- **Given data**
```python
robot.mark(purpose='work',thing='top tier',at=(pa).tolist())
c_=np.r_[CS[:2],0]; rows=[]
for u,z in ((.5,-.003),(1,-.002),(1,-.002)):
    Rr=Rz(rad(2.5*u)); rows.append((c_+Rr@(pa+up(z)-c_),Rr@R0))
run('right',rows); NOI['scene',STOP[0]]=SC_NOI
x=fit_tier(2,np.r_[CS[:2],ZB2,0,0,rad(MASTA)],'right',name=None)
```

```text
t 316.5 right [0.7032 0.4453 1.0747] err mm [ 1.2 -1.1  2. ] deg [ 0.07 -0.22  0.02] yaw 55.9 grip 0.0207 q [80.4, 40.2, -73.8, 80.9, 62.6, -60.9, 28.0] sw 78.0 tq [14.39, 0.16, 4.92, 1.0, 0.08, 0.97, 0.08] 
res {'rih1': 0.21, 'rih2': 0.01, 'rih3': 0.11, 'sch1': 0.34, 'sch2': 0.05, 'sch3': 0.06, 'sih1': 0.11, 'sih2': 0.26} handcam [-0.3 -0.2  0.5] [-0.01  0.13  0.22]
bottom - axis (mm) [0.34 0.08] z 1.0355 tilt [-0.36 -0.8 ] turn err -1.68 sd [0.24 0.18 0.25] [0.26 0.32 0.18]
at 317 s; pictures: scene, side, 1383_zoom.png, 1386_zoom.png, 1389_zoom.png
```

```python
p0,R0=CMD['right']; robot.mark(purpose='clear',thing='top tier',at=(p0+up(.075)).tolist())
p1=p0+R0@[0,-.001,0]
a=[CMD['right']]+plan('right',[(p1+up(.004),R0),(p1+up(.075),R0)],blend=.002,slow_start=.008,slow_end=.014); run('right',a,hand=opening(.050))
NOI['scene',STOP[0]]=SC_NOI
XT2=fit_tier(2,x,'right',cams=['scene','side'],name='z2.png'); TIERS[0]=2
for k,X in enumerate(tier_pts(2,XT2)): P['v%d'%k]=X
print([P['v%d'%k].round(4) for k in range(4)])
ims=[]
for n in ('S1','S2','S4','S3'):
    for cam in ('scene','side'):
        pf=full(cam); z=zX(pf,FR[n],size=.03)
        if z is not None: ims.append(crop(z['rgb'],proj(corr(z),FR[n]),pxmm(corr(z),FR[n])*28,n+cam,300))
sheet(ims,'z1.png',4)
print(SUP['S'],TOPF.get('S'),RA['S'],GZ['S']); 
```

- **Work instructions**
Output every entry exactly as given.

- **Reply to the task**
```python
robot.mark(purpose='work',thing='top tier',at=(pa).tolist())
c_=np.r_[CS[:2],0]; rows=[]
for u,z in ((.5,-.003),(1,-.002),(1,-.002)):
    Rr=Rz(rad(2.5*u)); rows.append((c_+Rr@(pa+up(z)-c_),Rr@R0))
run('right',rows); NOI['scene',STOP[0]]=SC_NOI
x=fit_tier(2,np.r_[CS[:2],ZB2,0,0,rad(MASTA)],'right',name=None)
```

```text
t 316.5 right [0.7032 0.4453 1.0747] err mm [ 1.2 -1.1  2. ] deg [ 0.07 -0.22  0.02] yaw 55.9 grip 0.0207 q [80.4, 40.2, -73.8, 80.9, 62.6, -60.9, 28.0] sw 78.0 tq [14.39, 0.16, 4.92, 1.0, 0.08, 0.97, 0.08] 
res {'rih1': 0.21, 'rih2': 0.01, 'rih3': 0.11, 'sch1': 0.34, 'sch2': 0.05, 'sch3': 0.06, 'sih1': 0.11, 'sih2': 0.26} handcam [-0.3 -0.2  0.5] [-0.01  0.13  0.22]
bottom - axis (mm) [0.34 0.08] z 1.0355 tilt [-0.36 -0.8 ] turn err -1.68 sd [0.24 0.18 0.25] [0.26 0.32 0.18]
at 317 s; pictures: scene, side, 1383_zoom.png, 1386_zoom.png, 1389_zoom.png
```

```python
p0,R0=CMD['right']; robot.mark(purpose='clear',thing='top tier',at=(p0+up(.075)).tolist())
p1=p0+R0@[0,-.001,0]
a=[CMD['right']]+plan('right',[(p1+up(.004),R0),(p1+up(.075),R0)],blend=.002,slow_start=.008,slow_end=.014); run('right',a,hand=opening(.050))
NOI['scene',STOP[0]]=SC_NOI
XT2=fit_tier(2,x,'right',cams=['scene','side'],name='z2.png'); TIERS[0]=2
for k,X in enumerate(tier_pts(2,XT2)): P['v%d'%k]=X
print([P['v%d'%k].round(4) for k in range(4)])
ims=[]
for n in ('S1','S2','S4','S3'):
    for cam in ('scene','side'):
        pf=full(cam); z=zX(pf,FR[n],size=.03)
        if z is not None: ims.append(crop(z['rgb'],proj(corr(z),FR[n]),pxmm(corr(z),FR[n])*28,n+cam,300))
sheet(ims,'z1.png',4)
print(SUP['S'],TOPF.get('S'),RA['S'],GZ['S']); 
```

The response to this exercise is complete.